One of the hottest crops in California has long remained taboo as a business proposition: marijuana. But now, a state ballot measure attempting to legalize the drug could end up threatening the state's illicit pot business -- and shaking up the Golden State's broader economy -- growers say.
It's not a frivolous concern. While accurate market-size numbers are, understandably, hard to come by, legalization advocacy group California NORML in 2006 estimated sales of medical marijuana at between $870 million and $2 billion annually in California alone. And that's just revenue from legal pot.
Is Pot Recession Proof?
There's some evidence that the overall U.S. business has also remained, well, high during the recession. A dispensary in Denver, for example, is selling so-called cannabis caviar for a breathtaking $1,400 per ounce, according to alternative weekly Denver Westword. That might indicate that prices for the most potent pot, at least, haven't hit a low. In 2007, a government report noted that some hydroponically grown pot was selling for as much as $1,200 per ounce in New York.
Jeffrey Miron, an economics professor at Harvard University and author of the paper "The Budgetary Implications of Marijuana Prohibition", confirms that those prices aren't outrageous. "[Fourteen-hundred dollars] doesn't seem so crazy compared to prices I recently saw on a tour of a Los Angeles pharmacy where some of the list prices were $800 or $900 per ounce," he says. "This is probably the equivalent of a single malt scotch."

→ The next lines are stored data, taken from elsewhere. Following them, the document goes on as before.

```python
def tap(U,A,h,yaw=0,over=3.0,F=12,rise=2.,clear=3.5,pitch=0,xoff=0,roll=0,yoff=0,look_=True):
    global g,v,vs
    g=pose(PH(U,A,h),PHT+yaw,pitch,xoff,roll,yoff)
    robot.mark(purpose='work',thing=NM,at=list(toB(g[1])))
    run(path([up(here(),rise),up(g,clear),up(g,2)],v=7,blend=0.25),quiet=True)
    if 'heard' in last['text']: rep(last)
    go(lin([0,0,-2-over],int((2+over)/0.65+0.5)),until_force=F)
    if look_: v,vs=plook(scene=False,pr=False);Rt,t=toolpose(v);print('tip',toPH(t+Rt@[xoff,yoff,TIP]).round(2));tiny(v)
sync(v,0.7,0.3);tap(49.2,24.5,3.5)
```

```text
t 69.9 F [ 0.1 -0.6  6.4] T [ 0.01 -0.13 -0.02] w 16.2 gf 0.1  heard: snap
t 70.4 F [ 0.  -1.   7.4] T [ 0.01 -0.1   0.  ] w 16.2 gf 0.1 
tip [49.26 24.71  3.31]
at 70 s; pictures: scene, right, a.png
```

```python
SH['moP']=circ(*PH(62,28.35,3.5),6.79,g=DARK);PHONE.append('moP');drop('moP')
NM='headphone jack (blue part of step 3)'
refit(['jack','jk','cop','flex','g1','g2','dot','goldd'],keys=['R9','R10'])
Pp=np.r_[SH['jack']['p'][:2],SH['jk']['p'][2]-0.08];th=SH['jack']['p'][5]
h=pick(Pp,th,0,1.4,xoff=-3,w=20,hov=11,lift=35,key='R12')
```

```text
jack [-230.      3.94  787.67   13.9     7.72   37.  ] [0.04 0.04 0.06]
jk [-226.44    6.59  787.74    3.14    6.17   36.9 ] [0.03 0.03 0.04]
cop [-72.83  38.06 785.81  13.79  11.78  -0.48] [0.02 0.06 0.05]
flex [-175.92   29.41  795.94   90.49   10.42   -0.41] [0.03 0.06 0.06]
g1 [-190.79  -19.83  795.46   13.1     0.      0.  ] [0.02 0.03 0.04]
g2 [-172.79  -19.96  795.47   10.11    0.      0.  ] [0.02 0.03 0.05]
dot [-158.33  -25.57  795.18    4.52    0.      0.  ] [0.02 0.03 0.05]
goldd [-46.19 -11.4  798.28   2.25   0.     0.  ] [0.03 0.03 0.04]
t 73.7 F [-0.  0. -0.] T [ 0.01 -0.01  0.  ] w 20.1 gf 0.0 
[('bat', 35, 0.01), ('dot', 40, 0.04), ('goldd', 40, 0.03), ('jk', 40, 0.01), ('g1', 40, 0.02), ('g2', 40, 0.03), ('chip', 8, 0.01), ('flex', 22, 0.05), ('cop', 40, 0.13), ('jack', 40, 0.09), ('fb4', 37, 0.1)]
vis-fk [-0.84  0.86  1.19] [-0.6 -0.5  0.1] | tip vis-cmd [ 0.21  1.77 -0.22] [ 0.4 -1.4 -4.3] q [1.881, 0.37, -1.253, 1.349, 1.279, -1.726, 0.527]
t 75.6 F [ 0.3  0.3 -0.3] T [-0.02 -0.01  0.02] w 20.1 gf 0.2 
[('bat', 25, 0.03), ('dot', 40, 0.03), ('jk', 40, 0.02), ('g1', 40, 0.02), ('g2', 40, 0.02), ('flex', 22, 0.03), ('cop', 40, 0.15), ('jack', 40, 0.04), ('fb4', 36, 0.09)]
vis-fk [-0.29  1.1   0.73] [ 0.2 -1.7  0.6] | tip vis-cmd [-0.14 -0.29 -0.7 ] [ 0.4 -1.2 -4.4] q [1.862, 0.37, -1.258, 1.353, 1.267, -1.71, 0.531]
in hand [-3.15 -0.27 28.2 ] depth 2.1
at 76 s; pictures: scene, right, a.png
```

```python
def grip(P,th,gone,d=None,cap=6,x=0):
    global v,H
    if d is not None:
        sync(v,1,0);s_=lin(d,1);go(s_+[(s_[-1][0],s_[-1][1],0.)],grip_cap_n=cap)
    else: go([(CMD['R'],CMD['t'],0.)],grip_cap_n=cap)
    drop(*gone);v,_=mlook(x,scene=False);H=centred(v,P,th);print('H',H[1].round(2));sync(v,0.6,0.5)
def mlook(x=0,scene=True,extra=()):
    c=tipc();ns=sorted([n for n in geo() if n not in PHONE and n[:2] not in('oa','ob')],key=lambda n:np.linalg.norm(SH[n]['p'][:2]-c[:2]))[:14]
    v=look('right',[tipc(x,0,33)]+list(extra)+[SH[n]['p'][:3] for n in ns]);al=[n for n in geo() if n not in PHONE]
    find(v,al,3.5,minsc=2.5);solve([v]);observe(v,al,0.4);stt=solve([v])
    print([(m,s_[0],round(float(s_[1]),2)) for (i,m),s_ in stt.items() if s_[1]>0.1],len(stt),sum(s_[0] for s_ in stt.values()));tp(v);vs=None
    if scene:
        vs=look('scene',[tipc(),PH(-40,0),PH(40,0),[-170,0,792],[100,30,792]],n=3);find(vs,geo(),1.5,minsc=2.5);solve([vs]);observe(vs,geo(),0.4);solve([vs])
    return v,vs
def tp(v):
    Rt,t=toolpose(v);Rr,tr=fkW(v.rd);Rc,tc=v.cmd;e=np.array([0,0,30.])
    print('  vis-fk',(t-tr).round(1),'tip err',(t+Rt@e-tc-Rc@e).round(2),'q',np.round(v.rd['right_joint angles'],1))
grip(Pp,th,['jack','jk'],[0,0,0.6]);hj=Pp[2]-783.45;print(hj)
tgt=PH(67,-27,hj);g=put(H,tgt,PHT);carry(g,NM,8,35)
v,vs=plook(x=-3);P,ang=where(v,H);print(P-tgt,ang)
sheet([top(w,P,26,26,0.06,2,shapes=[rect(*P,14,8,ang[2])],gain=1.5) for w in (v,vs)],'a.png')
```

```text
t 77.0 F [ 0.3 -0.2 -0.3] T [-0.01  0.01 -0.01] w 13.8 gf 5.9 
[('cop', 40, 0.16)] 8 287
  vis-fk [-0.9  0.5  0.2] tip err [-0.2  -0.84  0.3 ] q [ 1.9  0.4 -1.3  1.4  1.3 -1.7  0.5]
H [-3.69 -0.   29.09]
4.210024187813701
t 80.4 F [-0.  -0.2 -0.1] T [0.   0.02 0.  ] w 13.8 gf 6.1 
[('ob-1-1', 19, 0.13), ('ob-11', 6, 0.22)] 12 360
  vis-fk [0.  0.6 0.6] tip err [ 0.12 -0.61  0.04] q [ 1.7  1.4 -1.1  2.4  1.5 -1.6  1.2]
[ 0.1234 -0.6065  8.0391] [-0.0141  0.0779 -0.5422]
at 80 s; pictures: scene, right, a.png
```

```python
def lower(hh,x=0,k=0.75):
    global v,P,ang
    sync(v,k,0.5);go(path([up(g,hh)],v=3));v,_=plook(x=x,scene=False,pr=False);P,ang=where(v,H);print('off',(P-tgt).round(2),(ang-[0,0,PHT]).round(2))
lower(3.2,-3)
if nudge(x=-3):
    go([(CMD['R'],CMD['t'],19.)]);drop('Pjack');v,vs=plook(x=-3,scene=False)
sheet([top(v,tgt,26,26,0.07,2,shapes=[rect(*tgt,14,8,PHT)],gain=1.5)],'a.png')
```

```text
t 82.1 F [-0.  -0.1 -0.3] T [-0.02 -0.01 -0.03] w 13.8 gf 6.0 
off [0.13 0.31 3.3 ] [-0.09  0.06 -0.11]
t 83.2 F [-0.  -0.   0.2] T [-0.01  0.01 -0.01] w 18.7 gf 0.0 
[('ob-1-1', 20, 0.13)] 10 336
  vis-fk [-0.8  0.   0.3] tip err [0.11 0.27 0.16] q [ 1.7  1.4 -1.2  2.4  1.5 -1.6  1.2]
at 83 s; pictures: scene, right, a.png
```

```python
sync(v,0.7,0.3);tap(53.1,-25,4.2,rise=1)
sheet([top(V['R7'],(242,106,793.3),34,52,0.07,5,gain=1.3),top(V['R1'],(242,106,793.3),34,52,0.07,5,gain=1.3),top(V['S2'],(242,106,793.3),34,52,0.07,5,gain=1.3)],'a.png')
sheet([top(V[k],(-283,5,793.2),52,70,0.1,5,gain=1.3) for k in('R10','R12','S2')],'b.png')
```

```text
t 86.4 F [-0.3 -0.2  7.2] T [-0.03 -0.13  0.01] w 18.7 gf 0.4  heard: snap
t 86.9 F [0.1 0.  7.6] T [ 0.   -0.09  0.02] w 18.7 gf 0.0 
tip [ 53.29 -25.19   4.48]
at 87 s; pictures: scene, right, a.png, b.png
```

Of course, prices for high-end pot aren't necessarily reflective of the broader cannabis business. Unlike sales of luxury cars, mega-mansions and yachts, there isn't much data on marijuana sales or pricing, nor is there likely a similar sales volume considering that medical marijuana is still only legally purchasable in 14 states. But pot prices have historically remained relatively stable at anywhere from $200 to $800 an ounce, meaning that growers and distributors could count on a fairly regular income.
The Business Benefits of Illegality
Oddly enough, the measure to legalize pot could undermine that stability. Illegality, the argument goes, plays a big role in keeping competition low and prices high. The high cost and risk of growing, distributing and selling the drug amount to barriers of entry that keep many potential competitors out of the business. So if these activities become legal, prices could plummet as aspiring marijuana moguls flood the market.
The prospect of legalization has some Humboldt County growers so worried that an estimated 100 industry insiders met with community leaders last week to discuss the possibility of a "post-pot" economy. "The legalization of marijuana will be the single most devastating event in the work force on the North Coast," organizer Anna Hamilton reportedly said at the meeting. She estimates that the price of outdoor marijuana could drop to as little as $500 a pound and result in the loss of 15,000 to 30,000 jobs.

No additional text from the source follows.